YOU HAVE BEEN TALKING ON YOUR VISION OF THE REBEL LATELY, AND YET THE ATMOSPHERE I FEEL AROUND US AT THE MOMENT IS PARTICULARLY SOFT, LOVING, PLIABLE. TO ME, THIS FEELS LIKE PART OF YOUR MAGIC — THAT YOU ARE SHOWING US, EXISTENTIALLY, THAT THE REBEL WILL BE BORN NOT OUT OF THE FUMES OF VIOLENCE AND UNHAPPINESS, BUT FROM THE FRAGRANCE OF LOVE AND ECSTASY.

Maneesha, the rebels who are born out of violence prove, in the end, to be anti-rebellious. The moment they are in power their rebellion disappears. They become as ugly as the predecessors they have replaced, because through violence you cannot bring flowers of love. By sowing the seeds of poison you cannot hope that the flowers will be anything other than poison. In the past, the great misery has been that those who were peaceful and loving, silent and ecstatic, were not rebels. They could not conceive that a rebellion is possible out of love, out of compassion, out of ecstasy. Their perspective was not that clear about the future possibilities. So people who were loving, people who were peaceful, people who were religious, prayerful, instead of becoming rebels simply became escapists; that was their substitute for rebellion. They escaped to the mountains, to the forests, to live a peaceful, silent and blissful life.

In a way they were certainly selfish. They never thought about those whom they were renouncing. Their compassion was not great enough and their peace was not strong enough — it was afraid of being disturbed. Their love was not great enough — it was afraid of being burned in the fumes of rebellion. And on the other hand, there were rebels but they were not peaceful and they were not silent and they had no idea of any ecstasy. They had never known anything of meditation. They had no contact with the heart. Their rebellion was only a reaction of the mind. They were angry, enraged by all the exploitation, oppression, by all the inhumanity that the establishment had been doing to other human beings. Out of their anger, out of their violence, out of their rage, they rebelled. So those who were not capable of rebellion rebelled, and those who were really capable of rebellion escaped.

Those people who were full of violence and rage succeeded. But while they were going through the rebellion they were becoming more and more accustomed to violence; and when the power came into their hands, it came into the hands of violent people. Naturally, they used that power for more violence. Now they had a great opportunity to destroy as many people as possible.
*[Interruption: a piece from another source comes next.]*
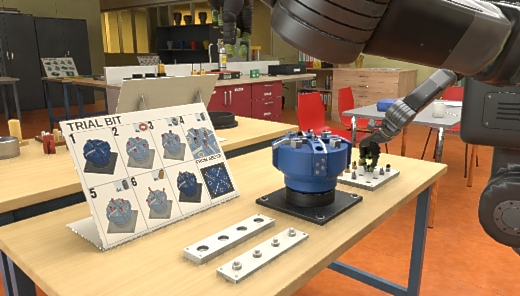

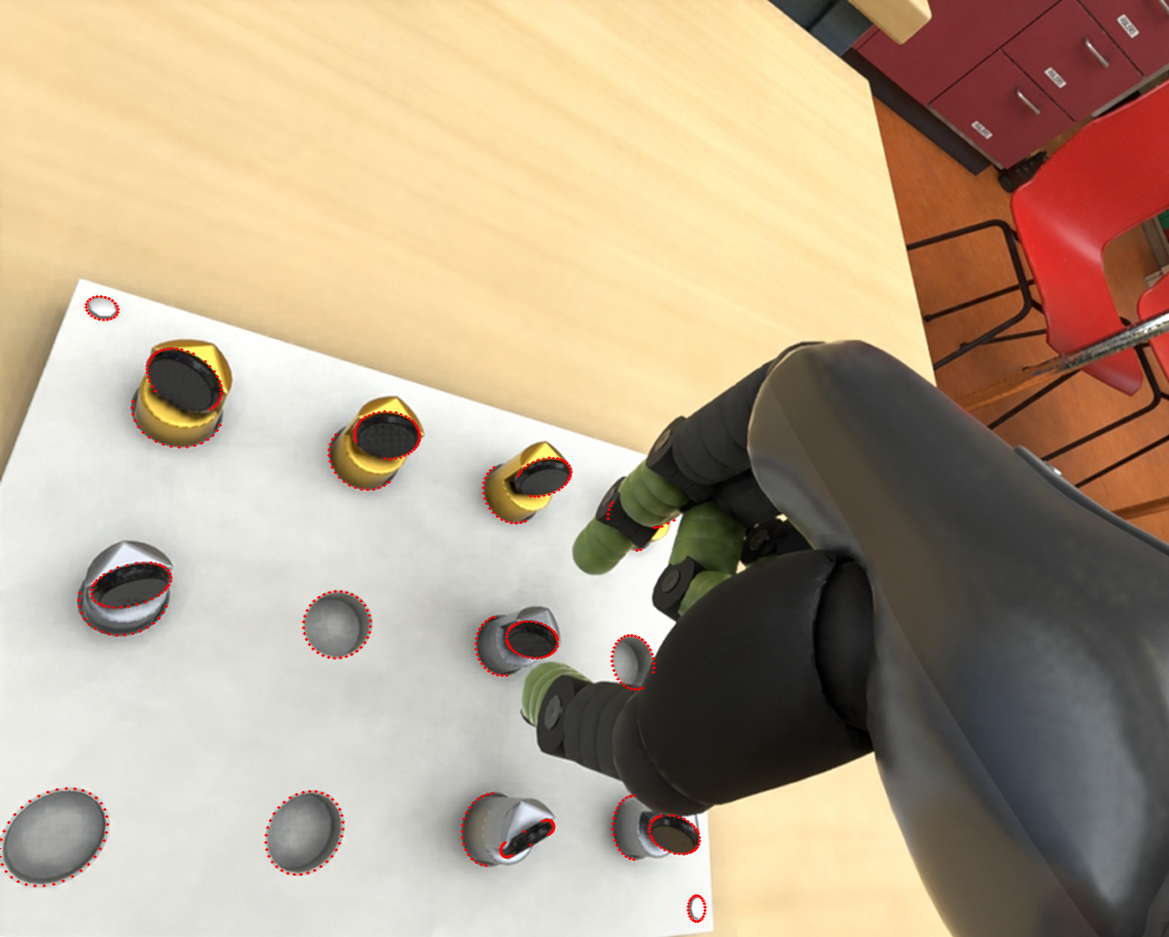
Sometimes their destruction became nonsensical. In the Soviet Union, Stalin killed at least one million people — but these one million people were not the rich people against whom he had rebelled, against whom the whole rebellion was planned. These were the poor people for whom the whole rebellion was a promise and a hope for a better future. And why were they killed? The reasons are absolutely idiotic.

Communism believes that there should be no private property. But when people are in power they become absolutely blind to human reality. For example, it is true that private property should not accumulate only in a few hands, and it should not make millions of people poor. To this extent communism is absolutely right. But to abolish private property completely is a very anti-psychological, unnatural idea. It has to be understood…

your private property gives you a certain individuality, a certain identity, a certain freedom. If all your private property is taken away and you are left absolutely naked, without any private property, you will be surprised to know that all your freedom is gone, all your individuality is gone, all your capacity to rebel is gone. In a certain way, you have been murdered. Not only has your private property been taken away, you have also been finished.

Marx had no psychological insight; he was absolutely blind about the psychological and spiritual experiences of man. His whole approach was purely economic. But man is not just money. Man is much more. Man is not just what he possesses, he is much more. But what he possesses has a certain value as far as his individuality is concerned.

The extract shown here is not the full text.